Amoene van Holthe tot Echten (Moon in huiselijke kring) werd geboren als de oudste van twee dochters in een adellijk, hervormd milieu in Utrecht, waar haar vader directeur was van verzekeringsmaatschappij De Utrecht. Ze ging maar één jaar naar school en kreeg verder privéonderwijs van eerst een Franse, later een Engelse gouvernante. Daarbij lag de nadruk op wat haar interesse had: taal en literatuur. Wiskunde schijnt ze nooit gehad te hebben – volgens haar dochter kon ze niet eens optellen. Amoene las veel Nederlandse, Franse en Engelse bellettrie en begon zelf te schrijven. In 1908 stuurde ze een eerste verhaal in naar het weekblad De Auto dat een wedstrijd had uitgeschreven. Met ‘De triomph van de automobiel’ won ze de tiende prijs. Tijdens de Eerste Wereldoorlog hield ze een uitvoerig dagboek bij dat nooit is uitgegeven.

Eerste publicaties

In 1916 trouwde Amoene van Holthe tot Echten met Jan van Haersolte, die ze ten huize van een nicht had leren kennen – de ontmoeting was min of meer gearrangeerd, maar het was een ‘coup de foudre’. Ze gingen wonen in zijn ouderlijk huis aan het Van Nahuysplein in Zwolle, waar hij op dat moment wethouder was. Tussen 1917 en 1923 werden hun vier kinderen geboren: Sweder Willem Rutger (1917-1918), Roelof Arent Volkier (1919-2002 ), Anna Maria (1920-1921) en Marie Louise (1923-2011). Het feit dat twee van haar kinderen binnen één jaar stierven, maakte Amoene tot een soms overbezorgde moeder.

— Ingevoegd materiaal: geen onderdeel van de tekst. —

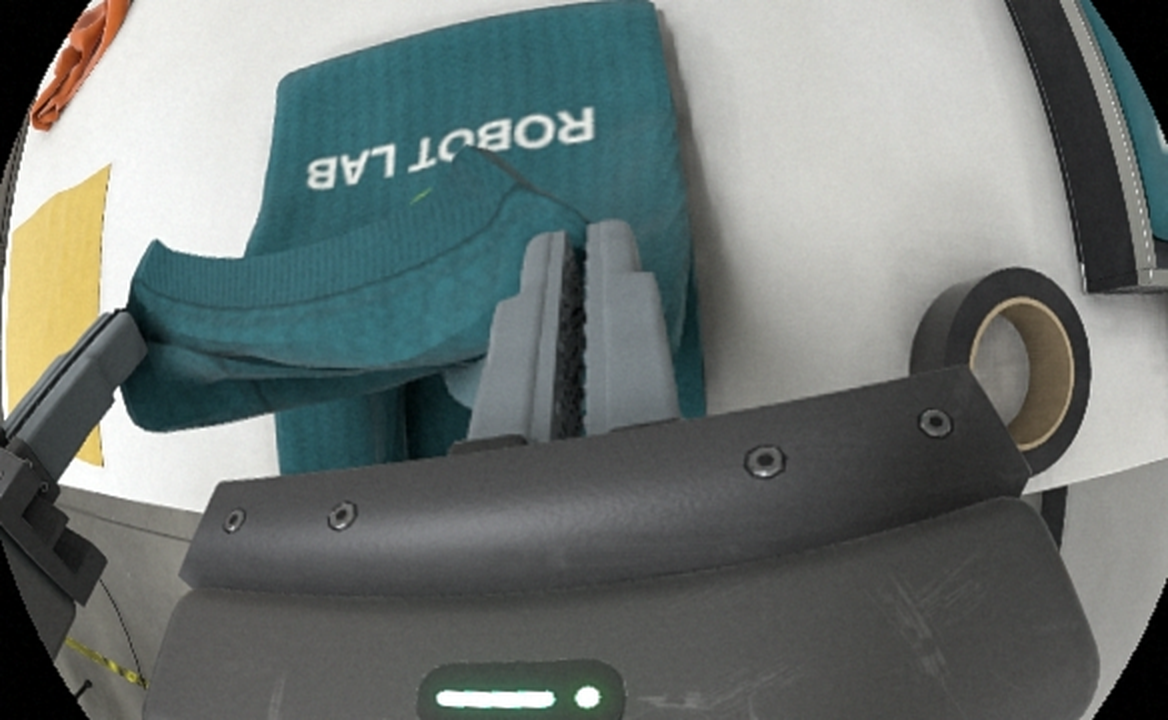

Vanaf 1921 schreef Amoene van Haersolte boekbesprekingen voor Den Gulden Winckel en Onze Eeuw. Ze kreeg contact met Herman Robbers, redacteur en uitgever van Elsevier en in die tijd een belangrijk criticus. In 1927 debuteerde ze bij Elsevier met De laatsten, een korte roman waarin ze leven en cultuur van de adel in een provinciestad aan het begin van de twintigste eeuw beschrijft. Robbers, inmiddels een goede vriend met wie ze uitgebreid correspondeerde, stimuleerde haar schrijverschap.

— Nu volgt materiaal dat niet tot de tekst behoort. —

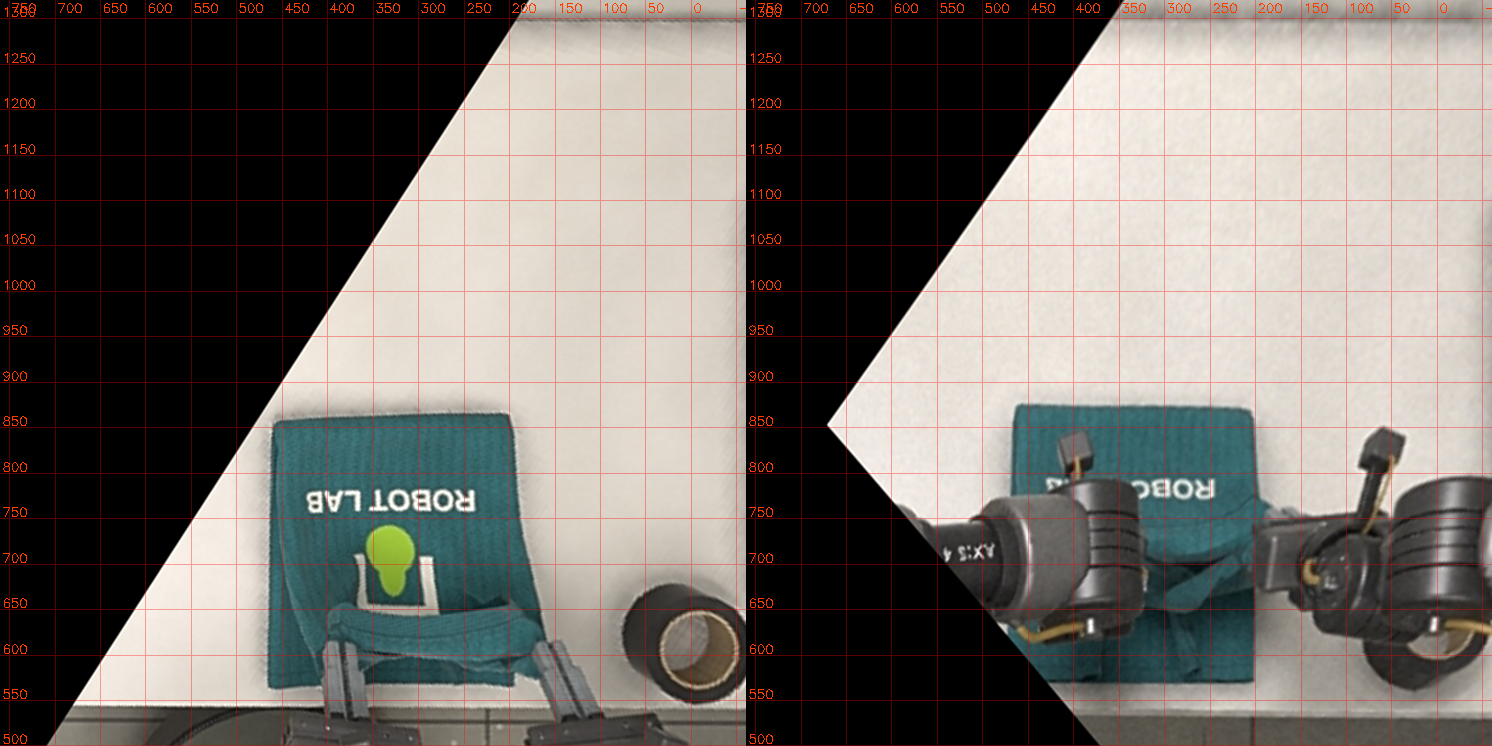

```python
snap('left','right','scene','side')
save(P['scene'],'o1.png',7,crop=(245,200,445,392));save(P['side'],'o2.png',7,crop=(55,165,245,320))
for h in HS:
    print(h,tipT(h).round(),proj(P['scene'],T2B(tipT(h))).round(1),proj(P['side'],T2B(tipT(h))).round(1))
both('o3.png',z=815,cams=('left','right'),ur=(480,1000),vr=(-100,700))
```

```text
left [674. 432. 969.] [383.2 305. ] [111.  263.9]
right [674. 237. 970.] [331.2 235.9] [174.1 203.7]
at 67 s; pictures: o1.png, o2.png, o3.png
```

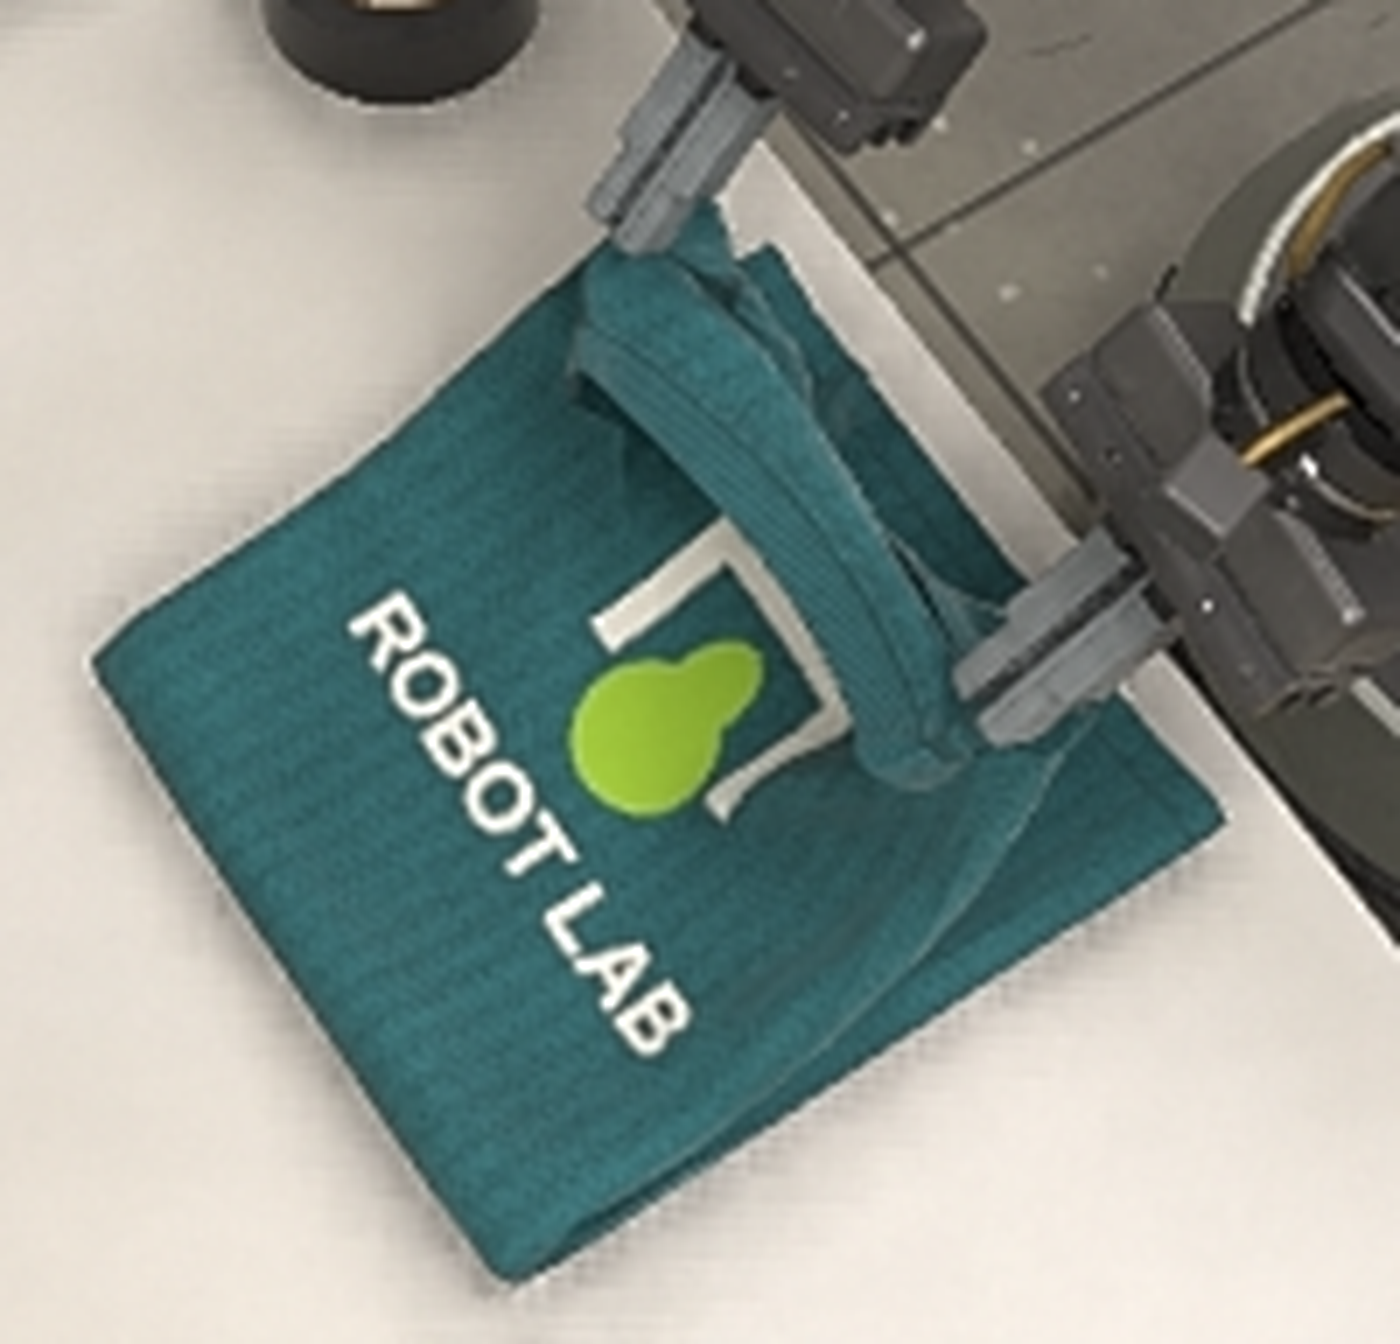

Al in de eerste jaren van haar huwelijk openbaarde zich bij Amoene van Haersolte een chronische kwaal: aangezichtspijn, een pijnlijke ziekte die haar leven bemoeilijkte. Met het oog op haar gezondheid besloot het echtpaar Van Haersolte buiten te gaan wonen. In 1930 verhuisde het gezin naar Huize Gerner, een villa die Jan van Haersolte op zijn landgoed bij Dalfsen had laten bouwen. Amoene van Haersolte voelde zich thuis in Dalfsen. Ze verdiepte zich in de geschiedenis van het plattelandsleven en zocht contact met de pachtboeren van haar man. In korte verhalen, zoals ‘Sophia in de Koestraat’, ‘De stemmen’ en ‘Mevrouw Christine van Keldoenck’, die in de eerste helft van de jaren dertig in Elsevier’s Geïllustreerd Maandschrift verschenen, komen haar scherpe waarnemingsvermogen, haar interesse in de onderlinge verhoudingen tussen mensen en haar belangstelling voor het plattelandsleven tot uiting. Ze ontwikkelde een zeer eigen stijl, die aansloot bij haar historische interesse en bij het adellijke milieu waarin ze leefde.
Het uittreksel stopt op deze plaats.